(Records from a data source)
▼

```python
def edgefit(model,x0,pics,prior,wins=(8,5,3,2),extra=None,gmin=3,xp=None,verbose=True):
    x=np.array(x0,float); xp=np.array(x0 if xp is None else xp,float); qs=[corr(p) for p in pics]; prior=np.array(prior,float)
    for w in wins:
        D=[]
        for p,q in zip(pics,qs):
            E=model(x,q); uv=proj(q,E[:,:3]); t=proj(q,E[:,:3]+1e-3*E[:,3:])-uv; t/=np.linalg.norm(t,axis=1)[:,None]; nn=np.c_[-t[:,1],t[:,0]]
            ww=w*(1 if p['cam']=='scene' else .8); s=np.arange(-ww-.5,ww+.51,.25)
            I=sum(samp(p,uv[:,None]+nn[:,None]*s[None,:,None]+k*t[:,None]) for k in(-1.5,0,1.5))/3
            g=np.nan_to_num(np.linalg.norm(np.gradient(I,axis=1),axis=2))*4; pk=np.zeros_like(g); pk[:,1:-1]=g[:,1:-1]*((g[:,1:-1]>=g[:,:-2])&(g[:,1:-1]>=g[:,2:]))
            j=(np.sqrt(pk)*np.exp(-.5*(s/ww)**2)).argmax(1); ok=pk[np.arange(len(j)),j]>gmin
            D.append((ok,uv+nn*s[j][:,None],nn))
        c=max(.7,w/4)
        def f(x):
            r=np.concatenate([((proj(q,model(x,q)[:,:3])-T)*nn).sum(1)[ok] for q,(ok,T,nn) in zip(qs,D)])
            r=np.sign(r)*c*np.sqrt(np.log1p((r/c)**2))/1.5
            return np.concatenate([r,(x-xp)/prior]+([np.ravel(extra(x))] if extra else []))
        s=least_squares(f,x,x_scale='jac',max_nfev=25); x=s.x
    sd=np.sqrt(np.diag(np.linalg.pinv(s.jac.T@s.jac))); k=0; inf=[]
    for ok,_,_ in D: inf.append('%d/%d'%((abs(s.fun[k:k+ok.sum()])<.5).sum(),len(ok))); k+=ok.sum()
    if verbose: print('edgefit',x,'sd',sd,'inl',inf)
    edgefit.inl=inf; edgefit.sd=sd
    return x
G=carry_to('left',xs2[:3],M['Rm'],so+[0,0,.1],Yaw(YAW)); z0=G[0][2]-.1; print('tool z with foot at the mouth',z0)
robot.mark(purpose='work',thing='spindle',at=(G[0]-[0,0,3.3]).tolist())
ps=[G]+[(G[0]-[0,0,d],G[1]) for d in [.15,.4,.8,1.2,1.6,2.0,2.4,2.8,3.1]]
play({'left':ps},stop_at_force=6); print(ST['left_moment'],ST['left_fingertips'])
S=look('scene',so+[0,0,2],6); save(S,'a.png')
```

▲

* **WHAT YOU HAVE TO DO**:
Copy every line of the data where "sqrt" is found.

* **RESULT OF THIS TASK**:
            j=(np.sqrt(pk)*np.exp(-.5*(s/ww)**2)).argmax(1); ok=pk[np.arange(len(j)),j]>gmin
            r=np.sign(r)*c*np.sqrt(np.log1p((r/c)**2))/1.5
    sd=np.sqrt(np.diag(np.linalg.pinv(s.jac.T@s.jac))); k=0; inf=[]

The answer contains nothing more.